If we have a group G acting on a Set X define the group homomorphism$$\varphi:G\to S_x$$ where$$\varphi(g)=\sigma_g ,\sigma_g(x)=g*x=x$$

I am trying to show that if this group homomorphism is surjective then $$*$$ is transitive. I'd like to see if I have my ideas/understanding clear and if there are points I am missing.

If the group homomorphism is surjective that means for some $$g\in G$$ we have $$\varphi(g)$$ that maps every to every permutation in $$S_x$$

Since $$g*x$$ is a permutation on $$X$$ then if we have an $$x\in X$$, $$\varphi(g)$$ will send it to itself or another element in X. Since $$\varphi$$ is surjective there is going to be a permutation that sends a fixed $$x$$ to every $$y\in X$$. Which makes $$*$$ transitive.
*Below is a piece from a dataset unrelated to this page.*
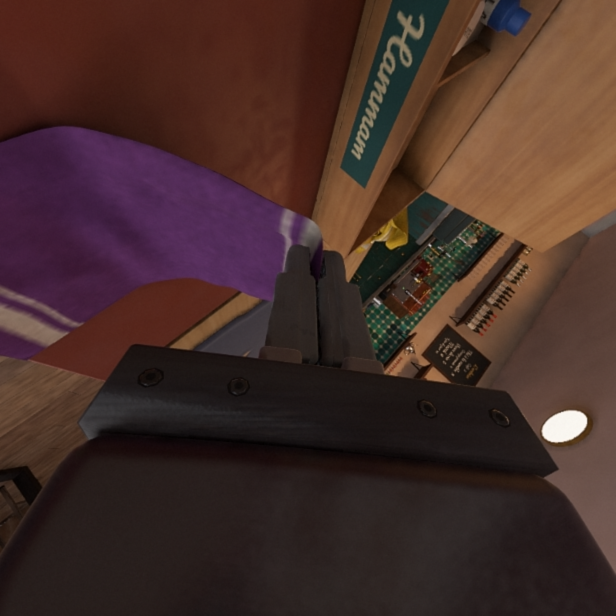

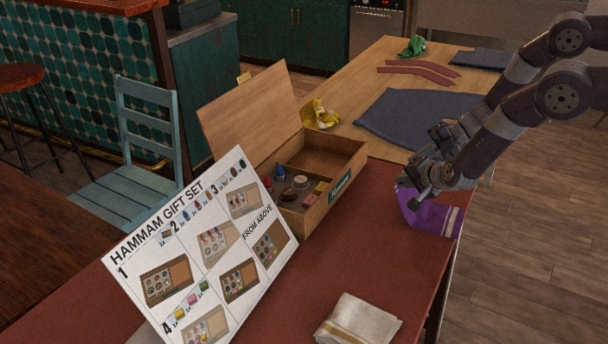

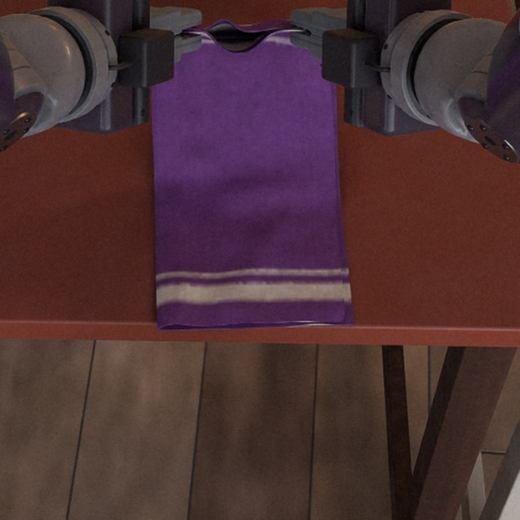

Also do we need the group homormorphism to be surjetive for transitivity? If $$S_x$$ has n elements then there are n! permutations. I believe you need less than that to have this property hold true (atleast for $$3\leqslant n$$.)

## 1 Answer

What you wrote is correct, though a bit unclear. You could make things more clear as follows:

Let $$x,y\in X$$. There is a permutation $$\sigma\in S_X$$ mapping $$x$$ to $$y$$ (one could take the permutation $$(x\,\,\,\, y)$$). Since $$\varphi$$ is surjective, there is $$g\in G$$ such that $$\varphi(g)=\sigma$$. Then we have $$g*x=\varphi(g)\cdot x=(x\,\,\,\,y)\cdot x=y$$ as desired.

For the second question, indeed surjectivity is not needed. In fact, it is enough for the image of $$\varphi$$ to act transitively on $$X$$. For example, if $$X$$ has $$n$$ elements, then the cyclic subgroup of $$S_n$$ generated by the cyclic permutation $$(1\,2\,\dots\,n)$$ (or, in fact, by any $$n$$-cycle) acts transitively on $$X$$, and this subgroup has only $$n$$ elements. Another example is the subgroup $$A_n$$ of even permutations, which acts transitively on $$X$$.